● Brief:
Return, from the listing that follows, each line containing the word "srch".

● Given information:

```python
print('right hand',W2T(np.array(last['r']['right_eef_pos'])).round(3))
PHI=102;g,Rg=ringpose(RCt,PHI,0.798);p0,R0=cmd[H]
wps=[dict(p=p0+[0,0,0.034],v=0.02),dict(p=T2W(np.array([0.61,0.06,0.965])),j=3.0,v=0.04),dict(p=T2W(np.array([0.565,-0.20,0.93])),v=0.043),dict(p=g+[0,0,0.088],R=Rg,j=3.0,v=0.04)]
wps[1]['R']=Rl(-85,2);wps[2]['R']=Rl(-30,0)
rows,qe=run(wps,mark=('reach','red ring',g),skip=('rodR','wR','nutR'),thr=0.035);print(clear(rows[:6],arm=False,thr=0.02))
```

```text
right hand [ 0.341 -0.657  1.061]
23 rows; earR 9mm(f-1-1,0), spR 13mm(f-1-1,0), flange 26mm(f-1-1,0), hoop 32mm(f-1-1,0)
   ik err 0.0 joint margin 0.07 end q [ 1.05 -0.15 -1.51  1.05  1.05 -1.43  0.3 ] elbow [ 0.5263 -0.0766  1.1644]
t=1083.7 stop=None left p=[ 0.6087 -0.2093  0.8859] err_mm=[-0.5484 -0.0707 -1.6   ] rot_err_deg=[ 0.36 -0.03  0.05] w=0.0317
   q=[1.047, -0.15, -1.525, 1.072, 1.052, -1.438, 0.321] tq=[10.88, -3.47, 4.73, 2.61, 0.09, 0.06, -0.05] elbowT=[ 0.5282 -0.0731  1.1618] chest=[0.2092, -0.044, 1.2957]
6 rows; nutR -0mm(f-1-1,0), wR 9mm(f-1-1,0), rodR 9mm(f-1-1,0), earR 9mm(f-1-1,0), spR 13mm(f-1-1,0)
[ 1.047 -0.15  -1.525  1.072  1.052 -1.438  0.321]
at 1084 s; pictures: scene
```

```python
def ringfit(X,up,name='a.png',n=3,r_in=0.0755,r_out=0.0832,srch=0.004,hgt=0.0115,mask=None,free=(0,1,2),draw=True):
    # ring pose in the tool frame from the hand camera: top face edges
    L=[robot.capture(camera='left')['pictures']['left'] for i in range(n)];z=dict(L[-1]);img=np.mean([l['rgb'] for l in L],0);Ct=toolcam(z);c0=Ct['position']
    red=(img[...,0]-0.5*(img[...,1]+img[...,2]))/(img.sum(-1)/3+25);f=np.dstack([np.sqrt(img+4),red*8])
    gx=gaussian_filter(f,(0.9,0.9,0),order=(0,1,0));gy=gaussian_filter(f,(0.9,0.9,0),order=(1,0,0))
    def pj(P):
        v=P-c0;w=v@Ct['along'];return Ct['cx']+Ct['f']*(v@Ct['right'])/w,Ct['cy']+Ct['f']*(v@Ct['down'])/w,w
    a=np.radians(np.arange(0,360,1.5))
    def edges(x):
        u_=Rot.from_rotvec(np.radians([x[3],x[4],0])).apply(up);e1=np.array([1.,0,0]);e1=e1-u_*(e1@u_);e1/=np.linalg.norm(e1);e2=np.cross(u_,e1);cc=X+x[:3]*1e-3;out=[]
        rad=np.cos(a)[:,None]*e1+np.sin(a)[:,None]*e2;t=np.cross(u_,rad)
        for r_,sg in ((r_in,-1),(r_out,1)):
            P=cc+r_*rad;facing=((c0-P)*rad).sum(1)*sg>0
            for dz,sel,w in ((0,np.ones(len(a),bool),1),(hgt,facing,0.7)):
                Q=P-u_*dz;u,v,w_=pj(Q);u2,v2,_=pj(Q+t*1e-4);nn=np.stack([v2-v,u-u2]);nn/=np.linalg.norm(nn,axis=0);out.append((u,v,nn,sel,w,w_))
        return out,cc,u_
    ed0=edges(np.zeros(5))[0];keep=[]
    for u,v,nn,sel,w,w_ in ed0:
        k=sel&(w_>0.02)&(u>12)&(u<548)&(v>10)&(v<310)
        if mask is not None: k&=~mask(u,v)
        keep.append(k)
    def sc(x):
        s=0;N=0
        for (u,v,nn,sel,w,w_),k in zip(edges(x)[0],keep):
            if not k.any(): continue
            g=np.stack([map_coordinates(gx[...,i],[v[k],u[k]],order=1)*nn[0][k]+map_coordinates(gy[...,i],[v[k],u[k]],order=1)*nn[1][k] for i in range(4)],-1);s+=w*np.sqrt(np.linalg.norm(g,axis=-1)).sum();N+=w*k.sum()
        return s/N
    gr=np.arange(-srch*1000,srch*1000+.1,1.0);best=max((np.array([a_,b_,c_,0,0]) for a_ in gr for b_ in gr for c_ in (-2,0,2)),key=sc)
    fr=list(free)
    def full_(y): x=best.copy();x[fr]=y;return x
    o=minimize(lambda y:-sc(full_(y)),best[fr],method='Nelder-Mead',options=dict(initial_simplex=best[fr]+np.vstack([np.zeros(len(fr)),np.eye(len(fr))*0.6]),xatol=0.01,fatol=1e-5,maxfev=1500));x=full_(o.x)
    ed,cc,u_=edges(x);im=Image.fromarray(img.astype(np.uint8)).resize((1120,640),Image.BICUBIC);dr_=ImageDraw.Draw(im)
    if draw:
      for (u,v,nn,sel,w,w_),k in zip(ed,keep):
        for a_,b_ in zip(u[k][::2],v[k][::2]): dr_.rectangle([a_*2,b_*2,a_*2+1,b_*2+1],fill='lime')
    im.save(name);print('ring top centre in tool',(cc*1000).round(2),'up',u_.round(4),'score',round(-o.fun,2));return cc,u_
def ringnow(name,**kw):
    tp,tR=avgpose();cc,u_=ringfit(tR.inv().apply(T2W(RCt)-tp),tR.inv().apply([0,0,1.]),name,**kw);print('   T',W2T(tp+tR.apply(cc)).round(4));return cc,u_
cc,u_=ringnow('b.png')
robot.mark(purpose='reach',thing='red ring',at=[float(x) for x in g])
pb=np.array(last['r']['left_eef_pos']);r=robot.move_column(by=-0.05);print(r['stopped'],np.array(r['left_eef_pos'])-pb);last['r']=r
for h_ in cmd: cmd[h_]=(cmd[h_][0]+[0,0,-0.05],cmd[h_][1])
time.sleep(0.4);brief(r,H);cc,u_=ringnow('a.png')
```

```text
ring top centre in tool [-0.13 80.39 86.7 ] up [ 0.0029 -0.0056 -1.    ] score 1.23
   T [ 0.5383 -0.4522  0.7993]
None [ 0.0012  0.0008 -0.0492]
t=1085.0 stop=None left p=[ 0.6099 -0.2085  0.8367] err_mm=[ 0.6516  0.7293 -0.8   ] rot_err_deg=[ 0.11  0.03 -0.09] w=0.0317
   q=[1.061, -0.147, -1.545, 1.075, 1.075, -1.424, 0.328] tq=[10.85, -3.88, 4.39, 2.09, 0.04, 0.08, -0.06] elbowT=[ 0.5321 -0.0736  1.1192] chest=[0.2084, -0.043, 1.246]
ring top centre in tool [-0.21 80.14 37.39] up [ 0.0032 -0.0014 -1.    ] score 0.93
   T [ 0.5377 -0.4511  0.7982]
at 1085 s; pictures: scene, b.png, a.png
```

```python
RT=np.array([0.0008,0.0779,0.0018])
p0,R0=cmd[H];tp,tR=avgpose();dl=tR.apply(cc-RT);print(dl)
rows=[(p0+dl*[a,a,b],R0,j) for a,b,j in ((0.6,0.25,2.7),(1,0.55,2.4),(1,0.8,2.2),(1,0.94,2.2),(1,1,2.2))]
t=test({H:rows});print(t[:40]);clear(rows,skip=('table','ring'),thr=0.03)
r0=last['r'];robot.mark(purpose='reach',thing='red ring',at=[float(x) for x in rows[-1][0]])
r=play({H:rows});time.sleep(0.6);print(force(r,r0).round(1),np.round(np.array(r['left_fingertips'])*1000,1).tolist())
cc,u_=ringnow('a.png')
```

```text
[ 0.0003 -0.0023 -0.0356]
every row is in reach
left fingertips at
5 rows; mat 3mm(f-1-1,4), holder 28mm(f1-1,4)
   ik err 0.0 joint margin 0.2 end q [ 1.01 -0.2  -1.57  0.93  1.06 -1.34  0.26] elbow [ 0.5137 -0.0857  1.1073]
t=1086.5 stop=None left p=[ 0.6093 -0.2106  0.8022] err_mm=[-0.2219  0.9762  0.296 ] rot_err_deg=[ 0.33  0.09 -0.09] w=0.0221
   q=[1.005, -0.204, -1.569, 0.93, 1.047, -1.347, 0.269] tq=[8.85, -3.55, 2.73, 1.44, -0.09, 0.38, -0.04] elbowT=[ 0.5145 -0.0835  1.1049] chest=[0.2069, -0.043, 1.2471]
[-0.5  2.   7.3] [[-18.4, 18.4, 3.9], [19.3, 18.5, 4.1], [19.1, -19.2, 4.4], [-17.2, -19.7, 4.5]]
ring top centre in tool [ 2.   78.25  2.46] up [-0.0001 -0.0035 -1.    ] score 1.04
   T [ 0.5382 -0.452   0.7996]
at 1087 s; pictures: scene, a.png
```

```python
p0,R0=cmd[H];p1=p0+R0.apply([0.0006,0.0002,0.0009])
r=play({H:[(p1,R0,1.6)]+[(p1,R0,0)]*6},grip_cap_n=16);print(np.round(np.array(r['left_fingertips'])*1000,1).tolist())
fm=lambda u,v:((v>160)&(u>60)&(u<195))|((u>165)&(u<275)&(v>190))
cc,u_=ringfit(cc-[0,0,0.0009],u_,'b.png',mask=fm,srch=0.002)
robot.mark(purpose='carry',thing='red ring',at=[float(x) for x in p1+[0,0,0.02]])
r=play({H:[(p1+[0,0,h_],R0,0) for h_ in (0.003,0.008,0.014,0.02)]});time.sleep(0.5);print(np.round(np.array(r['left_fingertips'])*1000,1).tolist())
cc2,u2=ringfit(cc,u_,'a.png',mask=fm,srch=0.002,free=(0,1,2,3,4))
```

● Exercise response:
def ringfit(X,up,name='a.png',n=3,r_in=0.0755,r_out=0.0832,srch=0.004,hgt=0.0115,mask=None,free=(0,1,2),draw=True):
    gr=np.arange(-srch*1000,srch*1000+.1,1.0);best=max((np.array([a_,b_,c_,0,0]) for a_ in gr for b_ in gr for c_ in (-2,0,2)),key=sc)
cc,u_=ringfit(cc-[0,0,0.0009],u_,'b.png',mask=fm,srch=0.002)
cc2,u2=ringfit(cc,u_,'a.png',mask=fm,srch=0.002,free=(0,1,2,3,4))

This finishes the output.